New health sensing tool measures lung function over a phone call, from anywhere in the world

SpiroCall enables patients to measure lung function over a phone call. It is designed to work with any type of phone around the world, not just smartphones.
Most people in the developing world who have asthma, cystic fibrosis or other chronic lung diseases have no way to measure how well their lungs are functioning outside of a clinic or doctor visit.
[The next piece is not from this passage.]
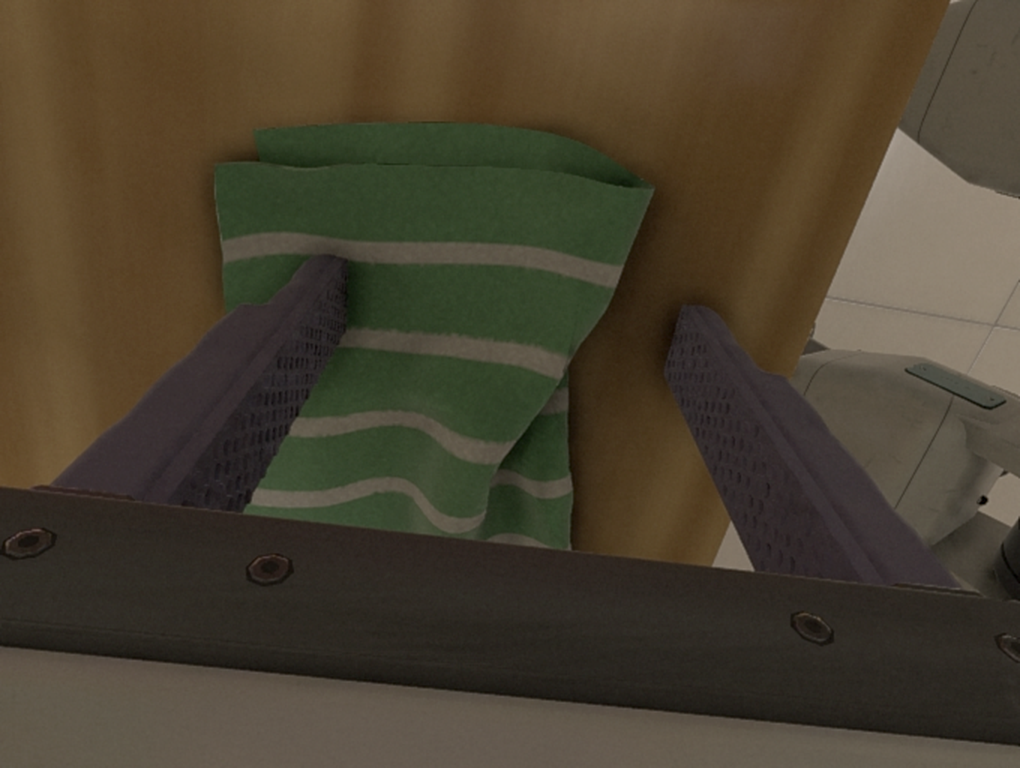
But many do have access to a phone, though it may be a 10-year-old flip phone or a communal village landline instead of the latest app-driven smartphone.
That’s why University of Washington computer science and engineering and electrical engineering researchers have developed SpiroCall, a new health sensing tool that can accurately measure lung function over a simple phone call.
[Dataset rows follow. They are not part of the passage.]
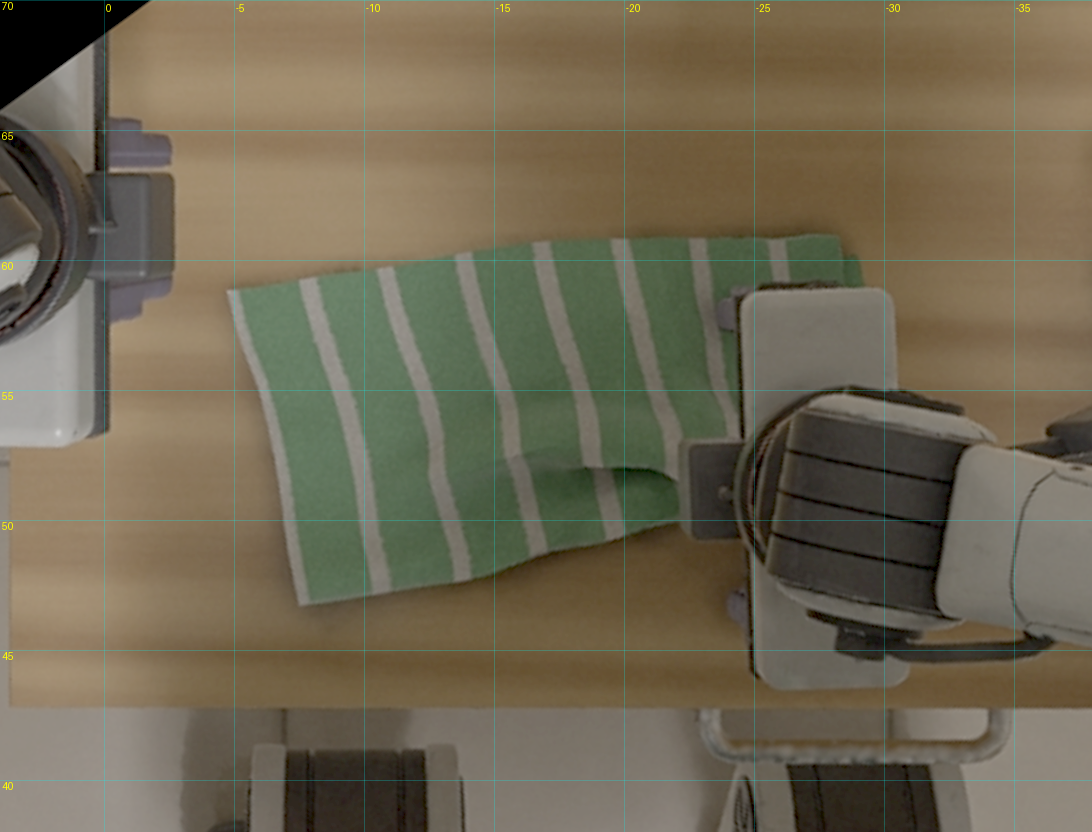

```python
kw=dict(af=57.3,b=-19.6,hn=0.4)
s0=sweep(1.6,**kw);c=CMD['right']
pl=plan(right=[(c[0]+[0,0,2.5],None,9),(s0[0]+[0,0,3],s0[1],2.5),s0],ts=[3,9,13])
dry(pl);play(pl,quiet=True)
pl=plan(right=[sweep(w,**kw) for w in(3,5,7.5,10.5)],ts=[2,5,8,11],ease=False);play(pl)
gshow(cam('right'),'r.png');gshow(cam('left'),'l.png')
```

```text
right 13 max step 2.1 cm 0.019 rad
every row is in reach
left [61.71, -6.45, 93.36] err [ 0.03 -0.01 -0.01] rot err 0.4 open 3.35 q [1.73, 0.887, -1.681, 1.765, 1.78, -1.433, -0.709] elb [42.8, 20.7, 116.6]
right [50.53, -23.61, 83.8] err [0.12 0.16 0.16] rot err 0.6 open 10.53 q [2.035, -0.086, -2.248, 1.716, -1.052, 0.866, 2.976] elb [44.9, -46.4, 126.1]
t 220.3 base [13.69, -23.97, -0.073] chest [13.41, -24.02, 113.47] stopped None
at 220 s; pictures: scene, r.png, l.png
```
A paper to be presented shows that SpiroCall’s results came within 6.2 percent of results from clinical spirometers used in hospitals and doctor’s offices, meaning it meets the medical community’s standards for accuracy.
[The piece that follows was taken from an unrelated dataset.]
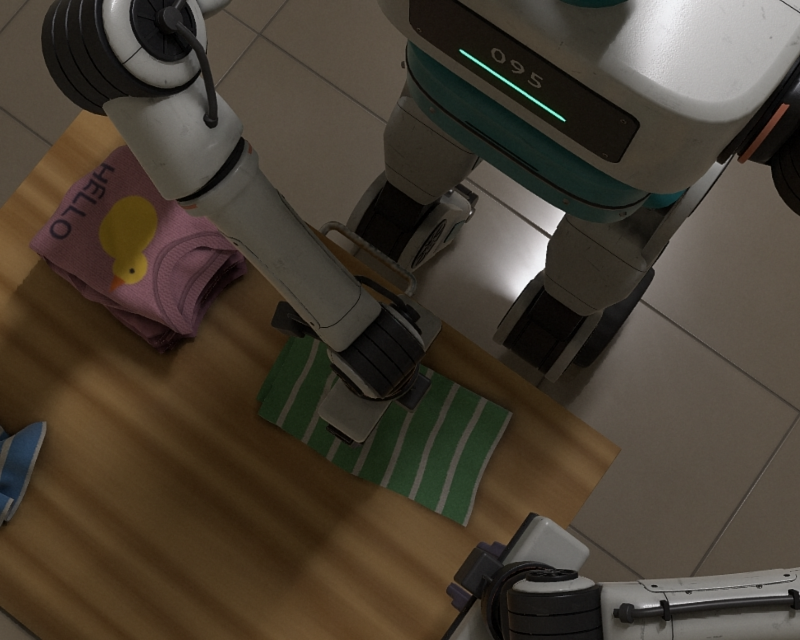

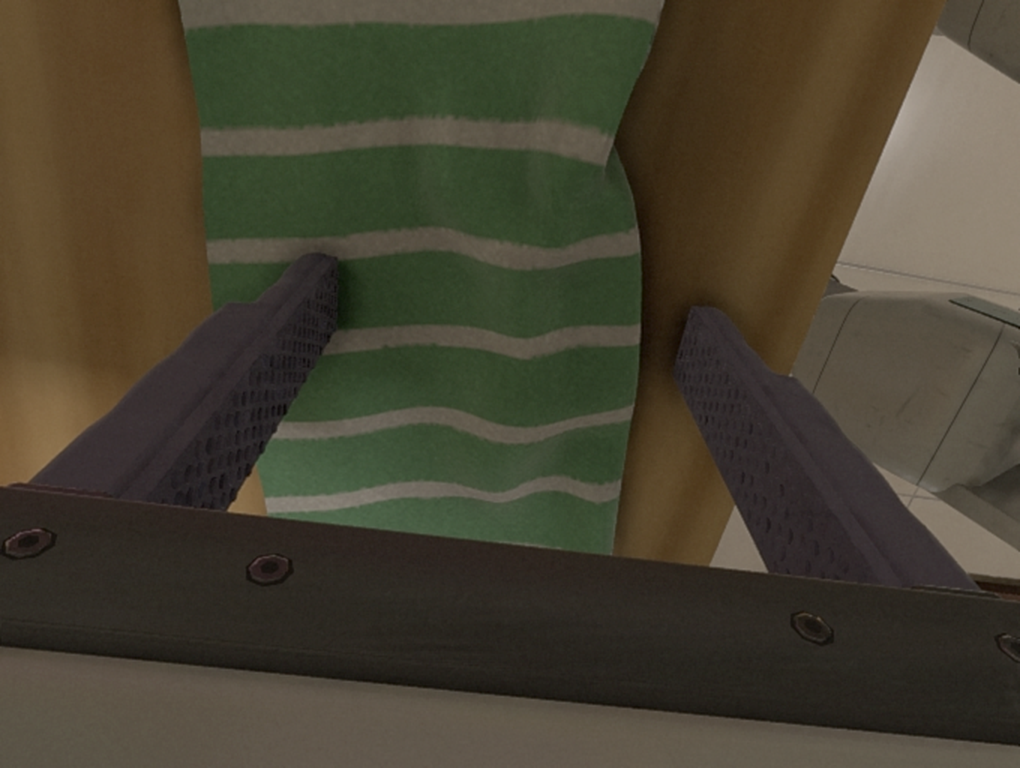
‘We wanted to be able to measure lung function on any type of phone you might encounter around the world – smartphones, dumb phones, landlines, pay phones,’ said Shwetak Patel, Washington Research Foundation endowed professor of computer science & engineering and electrical engineering at the UW. ‘With SpiroCall, you can call a 1-800 number, blow into the phone and use the telephone network to test your lung function.’
In 2012, researchers from the UW’s UbiComp Lab introduced SpiroSmart – which lets people monitor their lung function by blowing into their smartphones.
The patients take a deep breath in and exhale as hard and fast as they can until they can’t exhale any more. The phone’s microphone senses sound and pressure from that exhalation and sends the data to a central server, which uses machine learning algorithms to convert the data into standard measurements of lung function.